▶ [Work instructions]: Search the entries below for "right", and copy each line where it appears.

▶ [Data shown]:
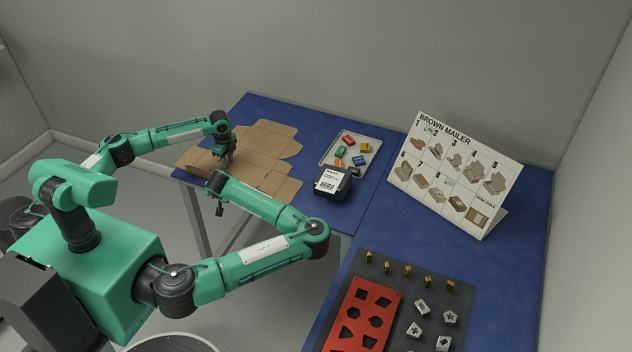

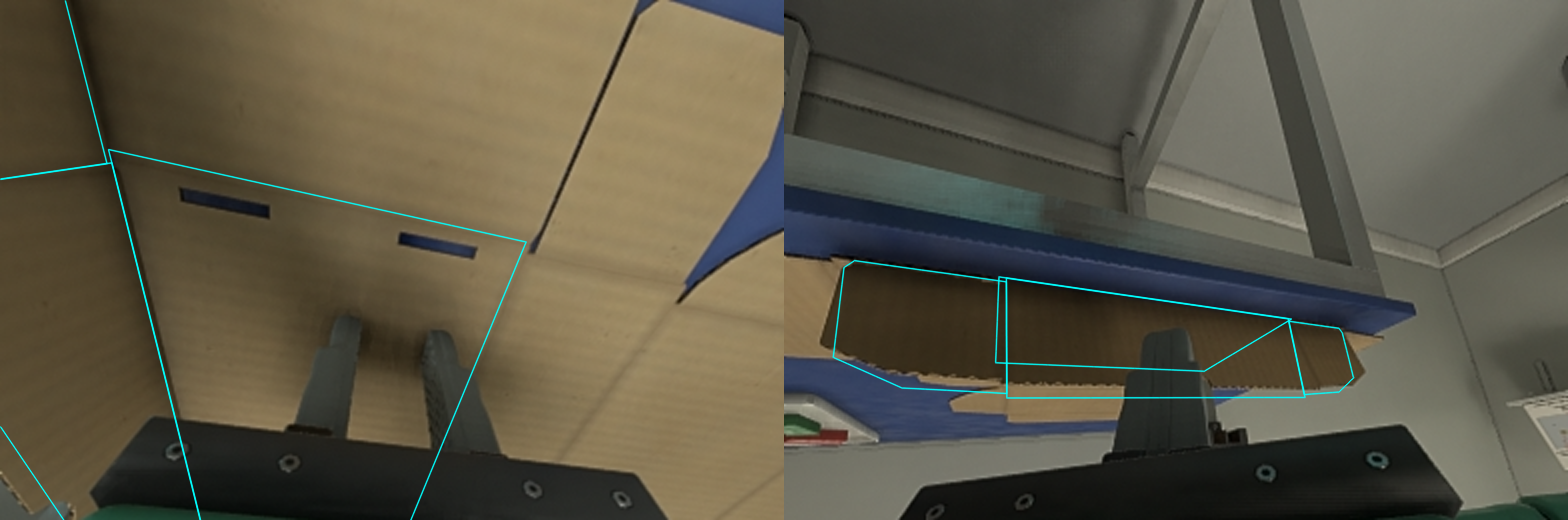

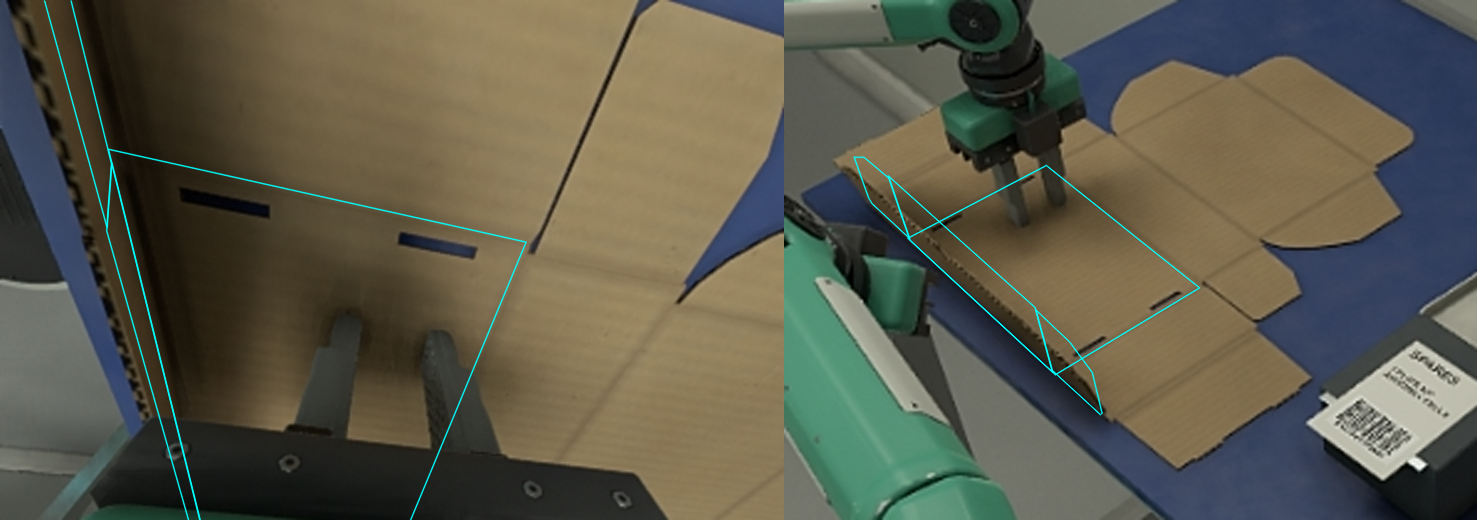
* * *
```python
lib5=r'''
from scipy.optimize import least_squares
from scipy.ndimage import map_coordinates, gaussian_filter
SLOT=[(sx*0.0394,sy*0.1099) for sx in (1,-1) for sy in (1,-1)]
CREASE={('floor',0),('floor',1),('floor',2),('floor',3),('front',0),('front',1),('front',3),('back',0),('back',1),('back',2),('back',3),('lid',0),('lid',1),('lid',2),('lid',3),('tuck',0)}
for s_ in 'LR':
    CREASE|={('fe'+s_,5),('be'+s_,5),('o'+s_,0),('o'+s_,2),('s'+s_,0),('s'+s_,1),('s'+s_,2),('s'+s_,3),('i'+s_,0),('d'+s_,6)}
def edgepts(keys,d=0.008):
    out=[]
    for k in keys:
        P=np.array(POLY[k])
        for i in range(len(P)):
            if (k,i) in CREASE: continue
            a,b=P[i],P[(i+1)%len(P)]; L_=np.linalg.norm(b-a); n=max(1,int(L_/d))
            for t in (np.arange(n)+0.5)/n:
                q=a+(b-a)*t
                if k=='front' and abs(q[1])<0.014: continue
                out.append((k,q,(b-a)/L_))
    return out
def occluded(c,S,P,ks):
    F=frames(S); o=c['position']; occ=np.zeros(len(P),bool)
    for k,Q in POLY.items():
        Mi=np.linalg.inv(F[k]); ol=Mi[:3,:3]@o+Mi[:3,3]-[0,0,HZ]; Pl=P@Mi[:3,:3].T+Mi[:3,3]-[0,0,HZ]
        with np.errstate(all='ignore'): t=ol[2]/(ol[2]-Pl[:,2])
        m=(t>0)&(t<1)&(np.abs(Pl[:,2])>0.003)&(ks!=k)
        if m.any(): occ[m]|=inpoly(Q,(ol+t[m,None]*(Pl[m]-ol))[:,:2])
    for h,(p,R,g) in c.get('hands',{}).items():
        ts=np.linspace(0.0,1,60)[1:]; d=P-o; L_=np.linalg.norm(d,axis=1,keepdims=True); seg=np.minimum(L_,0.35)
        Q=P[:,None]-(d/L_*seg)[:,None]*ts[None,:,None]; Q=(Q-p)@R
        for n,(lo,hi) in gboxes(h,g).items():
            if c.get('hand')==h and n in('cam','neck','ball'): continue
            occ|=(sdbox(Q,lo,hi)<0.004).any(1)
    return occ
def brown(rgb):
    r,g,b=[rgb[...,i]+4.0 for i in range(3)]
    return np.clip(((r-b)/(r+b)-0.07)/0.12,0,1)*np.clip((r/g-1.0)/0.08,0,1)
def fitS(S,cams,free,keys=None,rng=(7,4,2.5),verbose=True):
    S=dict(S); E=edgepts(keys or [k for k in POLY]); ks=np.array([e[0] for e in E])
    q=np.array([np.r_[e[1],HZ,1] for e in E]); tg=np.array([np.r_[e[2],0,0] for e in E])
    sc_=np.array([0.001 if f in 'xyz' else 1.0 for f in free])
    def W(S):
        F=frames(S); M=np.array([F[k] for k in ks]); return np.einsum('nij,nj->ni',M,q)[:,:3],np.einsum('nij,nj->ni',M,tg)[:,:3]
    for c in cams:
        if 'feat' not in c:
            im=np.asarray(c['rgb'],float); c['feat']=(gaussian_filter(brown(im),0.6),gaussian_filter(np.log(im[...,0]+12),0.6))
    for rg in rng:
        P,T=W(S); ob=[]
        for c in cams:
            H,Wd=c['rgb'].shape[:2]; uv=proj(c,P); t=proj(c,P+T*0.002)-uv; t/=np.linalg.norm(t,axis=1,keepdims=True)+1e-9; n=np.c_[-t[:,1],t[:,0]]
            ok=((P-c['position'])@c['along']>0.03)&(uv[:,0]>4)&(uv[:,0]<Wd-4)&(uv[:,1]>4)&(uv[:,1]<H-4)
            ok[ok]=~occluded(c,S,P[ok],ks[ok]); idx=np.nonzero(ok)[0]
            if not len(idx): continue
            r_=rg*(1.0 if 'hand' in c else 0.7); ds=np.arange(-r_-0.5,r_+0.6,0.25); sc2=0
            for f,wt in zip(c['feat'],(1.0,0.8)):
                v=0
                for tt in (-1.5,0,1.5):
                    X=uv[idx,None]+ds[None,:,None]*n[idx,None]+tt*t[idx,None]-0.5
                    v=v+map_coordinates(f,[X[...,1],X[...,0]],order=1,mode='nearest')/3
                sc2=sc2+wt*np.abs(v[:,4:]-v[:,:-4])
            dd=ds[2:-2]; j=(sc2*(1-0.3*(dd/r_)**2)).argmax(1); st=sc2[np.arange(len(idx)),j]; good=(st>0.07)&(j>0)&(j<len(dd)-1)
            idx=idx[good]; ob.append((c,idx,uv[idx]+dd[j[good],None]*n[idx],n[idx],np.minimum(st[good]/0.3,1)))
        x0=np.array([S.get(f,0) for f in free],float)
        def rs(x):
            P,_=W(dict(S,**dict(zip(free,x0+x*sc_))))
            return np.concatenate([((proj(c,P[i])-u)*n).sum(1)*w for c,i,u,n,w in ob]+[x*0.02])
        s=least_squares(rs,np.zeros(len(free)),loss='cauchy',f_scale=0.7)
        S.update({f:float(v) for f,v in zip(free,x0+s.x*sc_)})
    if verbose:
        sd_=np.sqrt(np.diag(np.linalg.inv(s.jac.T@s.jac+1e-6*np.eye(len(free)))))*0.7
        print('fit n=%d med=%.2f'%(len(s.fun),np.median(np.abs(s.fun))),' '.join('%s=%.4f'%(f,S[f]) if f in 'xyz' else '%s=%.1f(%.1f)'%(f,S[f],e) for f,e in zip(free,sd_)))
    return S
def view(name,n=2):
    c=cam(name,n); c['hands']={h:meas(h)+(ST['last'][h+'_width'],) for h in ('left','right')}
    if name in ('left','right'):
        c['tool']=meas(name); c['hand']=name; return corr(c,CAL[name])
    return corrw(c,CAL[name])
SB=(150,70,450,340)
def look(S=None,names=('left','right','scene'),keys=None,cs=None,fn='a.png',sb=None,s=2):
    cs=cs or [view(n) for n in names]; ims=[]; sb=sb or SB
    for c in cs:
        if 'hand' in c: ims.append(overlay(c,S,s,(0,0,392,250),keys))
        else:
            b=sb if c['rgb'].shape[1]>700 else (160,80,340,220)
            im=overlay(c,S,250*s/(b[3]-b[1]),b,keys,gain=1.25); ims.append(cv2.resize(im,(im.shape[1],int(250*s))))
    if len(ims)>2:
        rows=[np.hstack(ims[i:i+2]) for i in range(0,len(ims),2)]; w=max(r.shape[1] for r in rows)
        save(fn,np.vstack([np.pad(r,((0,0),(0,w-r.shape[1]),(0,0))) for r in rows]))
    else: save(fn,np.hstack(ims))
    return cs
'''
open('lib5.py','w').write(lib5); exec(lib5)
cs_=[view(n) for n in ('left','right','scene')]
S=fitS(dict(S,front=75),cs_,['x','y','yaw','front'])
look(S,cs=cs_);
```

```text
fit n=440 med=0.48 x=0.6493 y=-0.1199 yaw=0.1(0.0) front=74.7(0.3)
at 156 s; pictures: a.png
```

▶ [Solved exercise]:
    c=cam(name,n); c['hands']={h:meas(h)+(ST['last'][h+'_width'],) for h in ('left','right')}
    if name in ('left','right'):
def look(S=None,names=('left','right','scene'),keys=None,cs=None,fn='a.png',sb=None,s=2):
cs_=[view(n) for n in ('left','right','scene')]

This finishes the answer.